In this way you will get to know how many people have enrolled in these courses and even see their reviews. This will help you determine if a keyword is just an interesting topic of discussion or a learning category your users are willing to invest their money in.
Work your way through the relevant course content to get ideas you can use to create content. The fact that people are paying for courses that cover these topics shows there’s a ready audience hungry for content on them.
2. Collaborate with niche micro-influencers.

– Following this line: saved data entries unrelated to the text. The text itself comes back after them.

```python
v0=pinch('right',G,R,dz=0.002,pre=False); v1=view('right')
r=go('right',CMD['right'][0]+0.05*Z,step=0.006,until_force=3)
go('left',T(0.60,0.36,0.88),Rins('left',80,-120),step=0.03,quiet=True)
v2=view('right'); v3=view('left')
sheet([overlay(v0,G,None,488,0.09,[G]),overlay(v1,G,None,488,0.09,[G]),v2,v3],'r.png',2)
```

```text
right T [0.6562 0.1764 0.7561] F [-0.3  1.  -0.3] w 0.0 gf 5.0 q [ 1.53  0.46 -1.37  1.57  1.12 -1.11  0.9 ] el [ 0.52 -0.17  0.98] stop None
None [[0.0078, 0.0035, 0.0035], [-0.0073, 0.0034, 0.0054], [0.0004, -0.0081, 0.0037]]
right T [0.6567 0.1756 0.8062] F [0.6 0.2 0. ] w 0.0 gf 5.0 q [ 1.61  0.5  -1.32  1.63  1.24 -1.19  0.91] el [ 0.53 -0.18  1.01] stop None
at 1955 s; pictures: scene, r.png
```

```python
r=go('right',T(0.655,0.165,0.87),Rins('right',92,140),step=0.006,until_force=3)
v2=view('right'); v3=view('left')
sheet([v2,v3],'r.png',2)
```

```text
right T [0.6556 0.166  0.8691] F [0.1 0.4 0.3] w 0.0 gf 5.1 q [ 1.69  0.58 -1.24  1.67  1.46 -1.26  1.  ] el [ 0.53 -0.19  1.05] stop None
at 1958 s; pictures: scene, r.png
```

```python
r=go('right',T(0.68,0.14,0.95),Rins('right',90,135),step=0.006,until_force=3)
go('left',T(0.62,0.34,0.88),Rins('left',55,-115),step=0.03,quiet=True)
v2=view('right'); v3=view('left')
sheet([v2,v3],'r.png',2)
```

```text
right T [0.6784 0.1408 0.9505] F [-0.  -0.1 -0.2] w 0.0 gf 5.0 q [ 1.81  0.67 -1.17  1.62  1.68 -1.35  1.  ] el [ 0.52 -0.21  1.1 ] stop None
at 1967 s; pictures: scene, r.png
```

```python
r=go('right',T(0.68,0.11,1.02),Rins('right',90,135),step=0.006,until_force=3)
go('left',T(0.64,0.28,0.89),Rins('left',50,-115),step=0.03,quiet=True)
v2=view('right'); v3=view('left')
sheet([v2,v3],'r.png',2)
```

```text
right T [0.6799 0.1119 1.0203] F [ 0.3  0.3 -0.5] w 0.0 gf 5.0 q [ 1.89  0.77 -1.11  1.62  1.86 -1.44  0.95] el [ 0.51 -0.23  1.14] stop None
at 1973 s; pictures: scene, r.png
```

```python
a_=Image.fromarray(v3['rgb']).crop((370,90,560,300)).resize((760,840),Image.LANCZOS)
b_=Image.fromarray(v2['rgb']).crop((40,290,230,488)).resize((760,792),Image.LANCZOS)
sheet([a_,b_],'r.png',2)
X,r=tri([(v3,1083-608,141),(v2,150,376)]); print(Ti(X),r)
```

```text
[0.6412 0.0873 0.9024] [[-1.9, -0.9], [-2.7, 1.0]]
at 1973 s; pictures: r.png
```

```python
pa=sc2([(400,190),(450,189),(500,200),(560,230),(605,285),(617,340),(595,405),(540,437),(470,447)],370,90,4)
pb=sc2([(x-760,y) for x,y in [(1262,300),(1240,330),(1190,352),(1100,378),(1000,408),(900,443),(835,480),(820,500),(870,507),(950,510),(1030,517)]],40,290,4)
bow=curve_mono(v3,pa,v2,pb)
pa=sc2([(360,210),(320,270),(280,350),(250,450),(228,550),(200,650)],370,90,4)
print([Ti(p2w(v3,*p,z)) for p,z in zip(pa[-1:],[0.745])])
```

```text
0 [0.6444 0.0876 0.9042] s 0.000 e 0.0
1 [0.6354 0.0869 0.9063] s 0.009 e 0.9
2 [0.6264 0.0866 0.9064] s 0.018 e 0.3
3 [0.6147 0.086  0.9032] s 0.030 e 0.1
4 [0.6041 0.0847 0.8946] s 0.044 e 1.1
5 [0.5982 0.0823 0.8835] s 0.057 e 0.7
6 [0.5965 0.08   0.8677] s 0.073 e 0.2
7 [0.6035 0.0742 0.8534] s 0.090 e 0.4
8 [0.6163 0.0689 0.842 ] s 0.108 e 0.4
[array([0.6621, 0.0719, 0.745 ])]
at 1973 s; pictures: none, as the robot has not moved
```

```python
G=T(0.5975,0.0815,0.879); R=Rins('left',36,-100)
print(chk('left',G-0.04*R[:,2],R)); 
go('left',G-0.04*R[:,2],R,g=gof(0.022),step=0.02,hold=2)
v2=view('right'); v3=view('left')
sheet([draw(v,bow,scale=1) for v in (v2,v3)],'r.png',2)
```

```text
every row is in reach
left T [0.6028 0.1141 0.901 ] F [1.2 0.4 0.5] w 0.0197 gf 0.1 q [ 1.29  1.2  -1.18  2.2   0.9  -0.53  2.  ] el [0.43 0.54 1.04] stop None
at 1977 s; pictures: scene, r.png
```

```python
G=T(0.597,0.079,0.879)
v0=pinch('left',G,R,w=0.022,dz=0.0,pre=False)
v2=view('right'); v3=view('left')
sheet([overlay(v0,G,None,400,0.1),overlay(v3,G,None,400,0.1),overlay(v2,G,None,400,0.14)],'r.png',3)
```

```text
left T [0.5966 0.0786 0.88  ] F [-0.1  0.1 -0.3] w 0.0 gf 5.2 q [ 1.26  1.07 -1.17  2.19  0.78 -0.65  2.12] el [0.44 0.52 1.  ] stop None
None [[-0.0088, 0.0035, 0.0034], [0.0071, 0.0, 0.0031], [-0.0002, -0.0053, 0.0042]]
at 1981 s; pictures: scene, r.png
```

Certainly, influencer marketing isn’t new. However, there is a subset of influencer marketing that has gone untapped by a lot of content marketers: When you think about influencers, the first thing that comes to mind is those with ridiculously large followings. But how about the micro-influencers?
Micro-influencers are whose whose audiences are between 1,000 and 10,000 followers. Those numbers may not be impressive by some people’s standards, but what you need to look at is the effect of their influence. If a particular micro-influencer’s fan base is so dedicated that about 70 percent of its members respond to his or her posts, you’ve hit the jackpot.
Connect with these particular influencers and find interesting ways to collaborate with them. Their influence will give your content marketing campaign the visibility and exposure it needs.
3. Get your employees in on the effort.
Employee advocacy is that rare gem that every content marketer should hold dear. The reason is the average viewer is more prone to engaging with content hared by a human being rather than a business.
In a survey conducted by Olapic, 76 percent of the participants found content shared by other consumers to be more honest than that shared by brands. Employee-advocacy marketing has proven to be extremely powerful. A PostBeyond survey revealed that brand messages shared by employees had 561 percent more reach than those shared via the brand’s social media channels.
But the challenge remains: How will your employees know which content to share tocomplement your content marketing efforts?
One way is to let your employees in on your content-marketing strategy and tell them all about the game plan: the content that will be written, the platforms you think they should explore and the number of people you want to reach.
The problem, however, is that you may find it difficult to track your employees’ results. However, a tool like Smarp can help put all the content you want your employees to share in one newsfeed. From this central newsfeed, your employees will be able to share the content, write their own captions and even schedule the posts.
Related: 5 Video Content Strategy Tips That Will Grow Your Audience
The tactics above, when fully maximized, will ensure that you never run dry of regular traffic. These strategies may not make you a sensation overnight, but if you keep working with them, over time, they will help you generate the kind of buzz and growth you desire.